The existence of Eastern Orthodoxy and the Roman Catholic Church are a result of what is known as the Great Schism of 1054 when medieval Christianity split into 2 branches. In the events leading up to the Schism, the relations between the east and western European churches were becoming more distant. The West, in this case, encompassed Western Europe and the northern and western areas of the Mediterranean, led by Rome. The East took up Asia Minor, the Middle East, and Northern Africa, lead by Constantinople.
The language was a huge part of it, over time and as civilizations advanced, most Patriarchs in Constantinople couldn’t read any Latin, and most Popes in Rome couldn’t read any greek. There was also that Michael Cerularius, the Patriarch of Constantinople and Pope St. Leo the 9th of Rome, were not friends, and both shared in writing many mean letters to each other.
On top of this, there was the Filioque debate. The Western Church believed that the Holy Spirit of the Trinity emerged not only from the Father but from the Son as well. The Eastern Church believed that the Son and the Holy Spirit both emerged from the Father.

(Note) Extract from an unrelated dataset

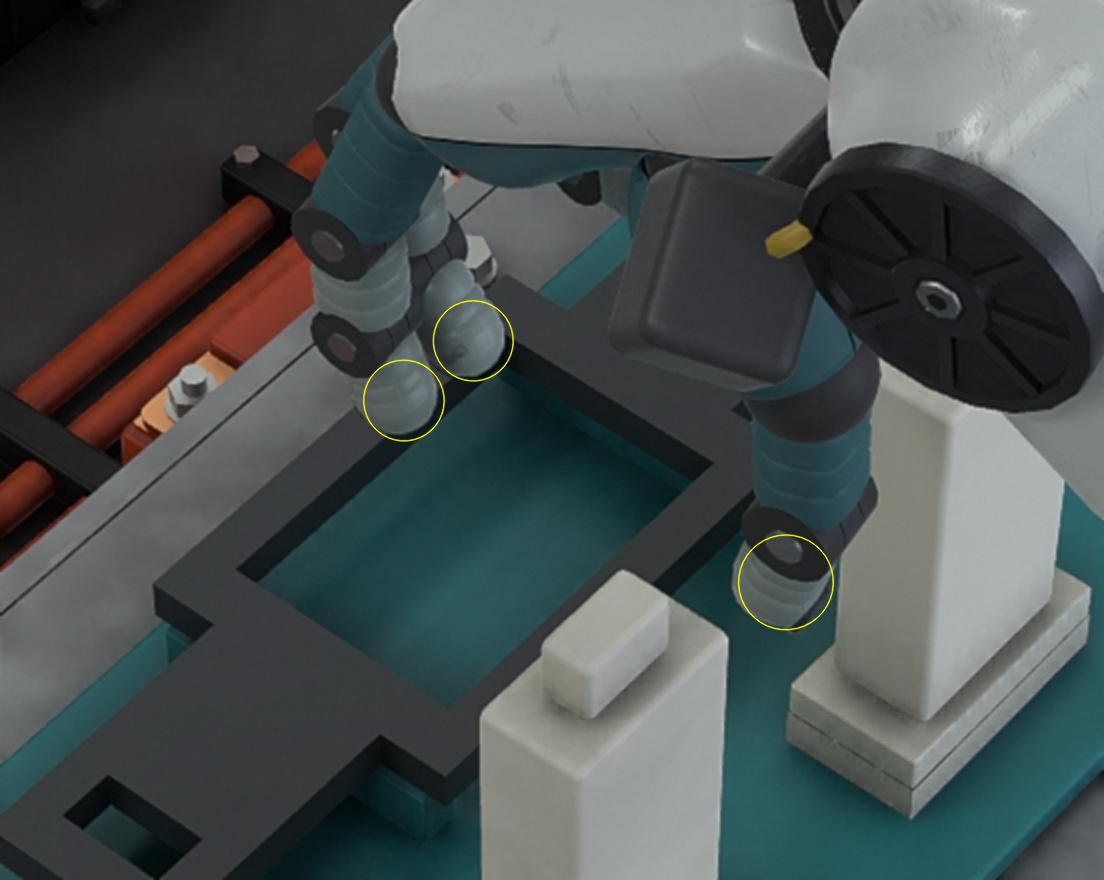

While it may seem like a tiny change, this was enough to send things over the edge, and cause the two heads of churches to completely cut ties and communication with each other. Thus, The Eastern Orthodox Church was born. It wouldn’t be until 900 years later, in 1965, that the respective Pope and Patriarch of each Church would open up communications again.
Today, the Eastern Orthodox Church is a collection of at least 13 self-governing churches, united theologically yet without a centralized institutional structure. Eastern Orthodox Christians believe their Church has an unbroken link back to the first church founded by Saint Paul. This represents the original expression of Christian doctrine as it was developed in the eastern Mediterranean.
Orthodox Christians consider religious life as a form of theosis, literally meaning “to become divine”. This is when the believer is spiritually transformed through a process of a mystical identification with Jesus Christ. Unlike the Roman Catholic church, which is more of a practical and legal mentality, the Eastern Church is centered around philosophy, mysticism, and ideology. Prayer and contemplation of the mysteries of faith are central to this spirituality.
Of all of the mysteries within Christianity, Eastern Orthodoxy believes the resurrection of Christ from the dead after 3 days to be the central mystery of Christianity. This gives hope in the final victory of God through Jesus, which is often represented in the figure of the Christ Pantocrator, translating literally to “all-powerful”.
Icons are fundamental to Eastern Orthodox worship. These highly stylized images of Jesus, Mary, and the saints are found in abundance in churches and homes of believers. Orthodox Christians do not worship the icons, but rather venerate them as images of the archetype they represented. Just as Christ himself is believed to be the visible incarnation of the invisible God.